Caldaie a Condensazione: Un Cuore Tecnologico per il Riscaldamento
Le caldaie a condensazione rappresentano una soluzione avanzata per la produzione di calore, sfruttando il calore latente di condensazione del vapore acqueo nei fumi di scarico per aumentare l'efficienza. Modelli come DUAL-TECH e SUPREMA-TECH di Radiant integrano un sistema brevettato DUAL-TECH® per la produzione continua di acqua calda sanitaria e l'ALL INCLUSIVE SYSTEM, che permette di gestire fino a tre zone con temperature di mandata differenti, adatte sia per radiatori che per pannelli radianti a pavimento.
Radiant offre una vasta gamma di caldaie a condensazione, tra cui:
- Caldaie a condensazione basamento ad alta efficienza con accumulo da 100 litri, nelle potenze di 24, 28 e 34 kW.
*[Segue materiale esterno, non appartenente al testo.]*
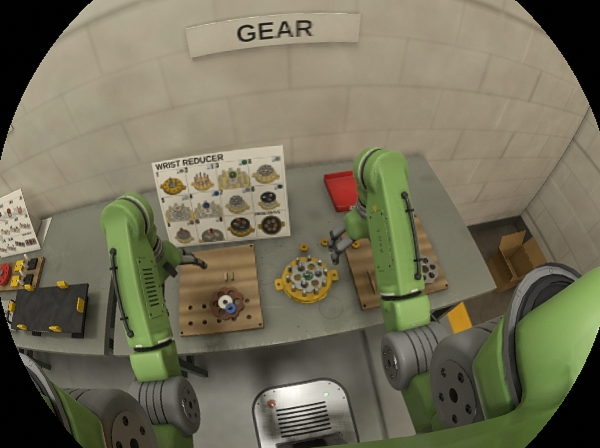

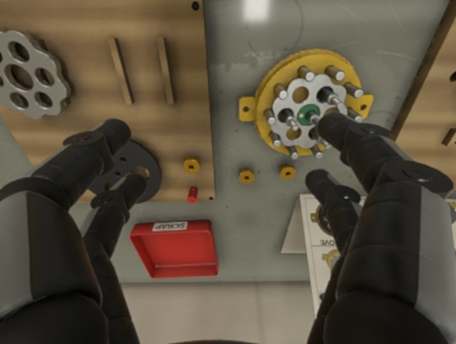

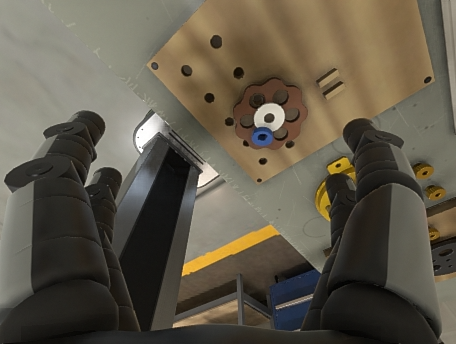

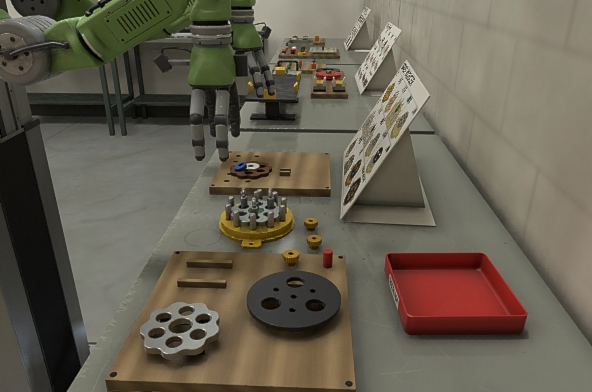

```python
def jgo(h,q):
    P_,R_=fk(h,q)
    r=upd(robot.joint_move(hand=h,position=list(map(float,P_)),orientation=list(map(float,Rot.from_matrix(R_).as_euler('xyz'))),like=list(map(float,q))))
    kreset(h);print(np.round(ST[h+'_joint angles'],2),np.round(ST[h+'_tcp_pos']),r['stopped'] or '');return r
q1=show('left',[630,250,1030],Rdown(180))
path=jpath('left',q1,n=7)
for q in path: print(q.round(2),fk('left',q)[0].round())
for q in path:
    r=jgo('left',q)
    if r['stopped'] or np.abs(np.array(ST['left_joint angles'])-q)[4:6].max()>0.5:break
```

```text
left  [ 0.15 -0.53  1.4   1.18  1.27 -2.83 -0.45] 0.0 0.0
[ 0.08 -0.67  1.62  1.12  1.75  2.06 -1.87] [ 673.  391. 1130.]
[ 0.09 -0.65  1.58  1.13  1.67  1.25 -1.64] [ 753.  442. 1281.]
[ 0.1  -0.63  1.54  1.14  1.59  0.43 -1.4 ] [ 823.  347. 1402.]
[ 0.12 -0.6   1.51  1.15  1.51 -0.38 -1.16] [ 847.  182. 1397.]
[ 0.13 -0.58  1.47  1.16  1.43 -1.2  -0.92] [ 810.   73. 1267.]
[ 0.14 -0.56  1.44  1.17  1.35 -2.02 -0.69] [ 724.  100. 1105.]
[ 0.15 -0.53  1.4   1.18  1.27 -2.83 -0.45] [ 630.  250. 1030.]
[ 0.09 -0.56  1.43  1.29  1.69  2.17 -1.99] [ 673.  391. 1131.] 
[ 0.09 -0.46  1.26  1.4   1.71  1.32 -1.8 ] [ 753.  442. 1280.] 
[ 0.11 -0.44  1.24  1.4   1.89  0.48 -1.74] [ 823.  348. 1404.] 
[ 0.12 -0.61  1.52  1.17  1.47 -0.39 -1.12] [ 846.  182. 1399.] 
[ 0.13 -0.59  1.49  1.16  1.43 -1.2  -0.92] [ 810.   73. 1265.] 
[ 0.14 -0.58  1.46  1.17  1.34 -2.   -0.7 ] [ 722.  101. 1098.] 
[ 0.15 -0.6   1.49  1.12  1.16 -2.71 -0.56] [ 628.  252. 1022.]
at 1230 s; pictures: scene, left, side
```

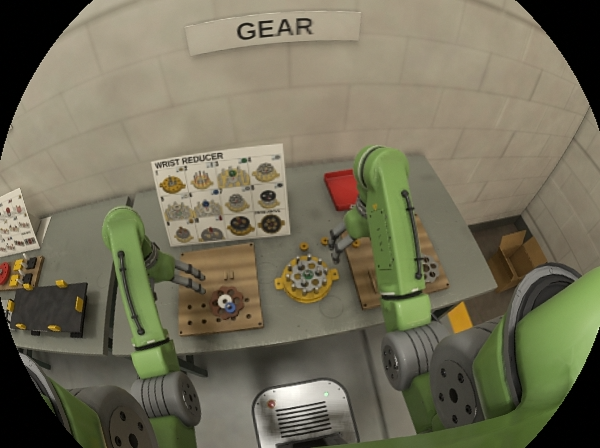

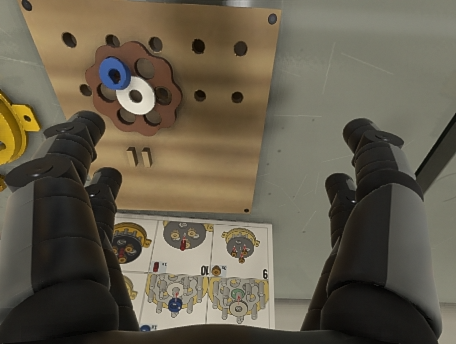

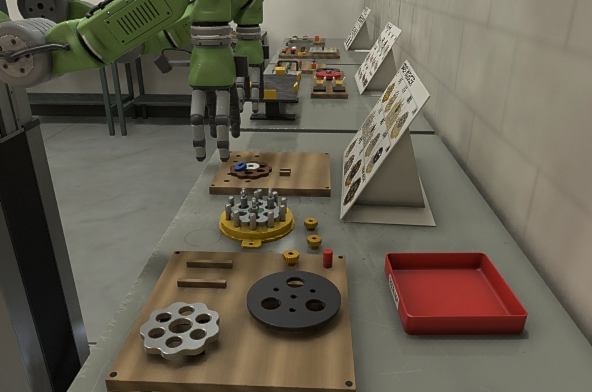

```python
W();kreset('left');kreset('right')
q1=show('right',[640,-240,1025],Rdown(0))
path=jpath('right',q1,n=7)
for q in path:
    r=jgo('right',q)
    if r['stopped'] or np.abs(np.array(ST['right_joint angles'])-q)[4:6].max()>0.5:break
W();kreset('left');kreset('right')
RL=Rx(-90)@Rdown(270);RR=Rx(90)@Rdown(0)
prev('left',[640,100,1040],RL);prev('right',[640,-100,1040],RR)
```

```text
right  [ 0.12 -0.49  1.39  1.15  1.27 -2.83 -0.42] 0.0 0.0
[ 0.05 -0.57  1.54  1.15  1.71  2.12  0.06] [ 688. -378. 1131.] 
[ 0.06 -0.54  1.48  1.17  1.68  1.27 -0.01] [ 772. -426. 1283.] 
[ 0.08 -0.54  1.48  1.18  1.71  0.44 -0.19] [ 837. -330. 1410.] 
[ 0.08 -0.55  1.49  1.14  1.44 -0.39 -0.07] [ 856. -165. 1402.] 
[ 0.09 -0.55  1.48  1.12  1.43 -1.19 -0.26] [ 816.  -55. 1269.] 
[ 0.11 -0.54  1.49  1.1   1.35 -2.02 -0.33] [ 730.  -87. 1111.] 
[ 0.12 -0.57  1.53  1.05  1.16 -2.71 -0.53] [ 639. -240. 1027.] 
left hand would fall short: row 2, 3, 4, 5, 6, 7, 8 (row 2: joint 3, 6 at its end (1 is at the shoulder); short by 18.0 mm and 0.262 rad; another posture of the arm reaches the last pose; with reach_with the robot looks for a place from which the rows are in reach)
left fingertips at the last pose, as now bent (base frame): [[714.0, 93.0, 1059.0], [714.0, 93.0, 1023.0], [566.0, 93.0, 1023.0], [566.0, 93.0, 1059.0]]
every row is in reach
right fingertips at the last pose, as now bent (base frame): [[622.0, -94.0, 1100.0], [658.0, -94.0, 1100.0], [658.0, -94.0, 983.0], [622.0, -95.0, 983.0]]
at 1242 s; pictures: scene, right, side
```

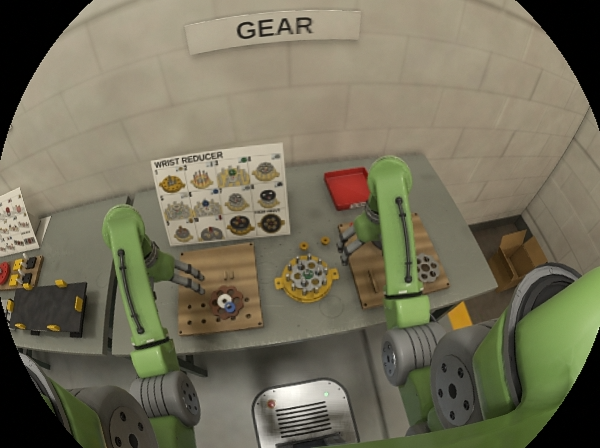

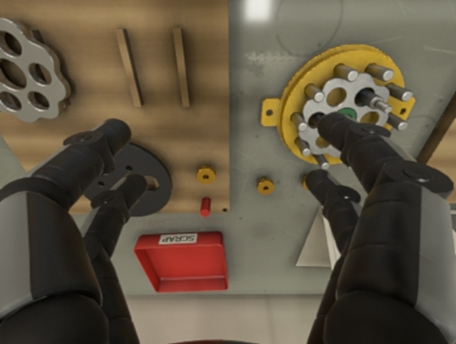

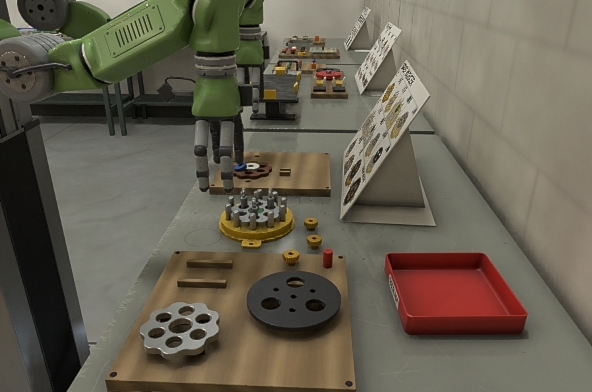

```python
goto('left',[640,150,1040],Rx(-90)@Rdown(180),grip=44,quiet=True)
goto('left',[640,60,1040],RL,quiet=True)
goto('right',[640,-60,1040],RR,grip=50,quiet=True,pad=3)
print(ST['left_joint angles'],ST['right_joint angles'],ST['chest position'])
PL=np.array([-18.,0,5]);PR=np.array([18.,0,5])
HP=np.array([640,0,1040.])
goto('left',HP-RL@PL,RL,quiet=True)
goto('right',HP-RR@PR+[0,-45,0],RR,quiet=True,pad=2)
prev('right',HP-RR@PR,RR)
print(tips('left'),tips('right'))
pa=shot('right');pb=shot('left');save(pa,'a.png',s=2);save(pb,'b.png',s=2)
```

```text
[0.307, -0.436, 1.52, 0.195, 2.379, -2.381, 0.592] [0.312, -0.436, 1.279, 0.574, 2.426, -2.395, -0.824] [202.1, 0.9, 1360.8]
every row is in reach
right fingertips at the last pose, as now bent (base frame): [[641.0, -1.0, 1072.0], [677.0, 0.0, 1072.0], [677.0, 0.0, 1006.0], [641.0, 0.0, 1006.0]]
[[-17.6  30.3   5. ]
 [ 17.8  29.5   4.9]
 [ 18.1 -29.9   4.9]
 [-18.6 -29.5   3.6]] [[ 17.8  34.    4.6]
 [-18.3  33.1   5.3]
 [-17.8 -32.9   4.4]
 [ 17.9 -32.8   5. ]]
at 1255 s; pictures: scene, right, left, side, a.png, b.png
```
- Caldaie a condensazione ad alta efficienza con accumulo da 20 litri ad incasso, nelle potenze di 24, 28 e 34 kW, con sistema ALL-INCLUSIVE ® per circuiti alta/bassa temperatura.
- Caldaie a condensazione basamento con accumulo da 150 litri.
Sistemi Solari Termici: Sfruttare l'Energia del Sole
L'energia solare è una risorsa preziosa per la produzione di calore a bassa temperatura. Già nel VII secolo a.C. si utilizzava l'energia solare per accendere il fuoco, ma è solo nel XVIII secolo che è stato costruito il primo prototipo di collettore solare. Oggi, i pannelli solari catturano l'energia solare per riscaldare l'acqua, utilizzabile per scopi sanitari o per il riscaldamento degli ambienti.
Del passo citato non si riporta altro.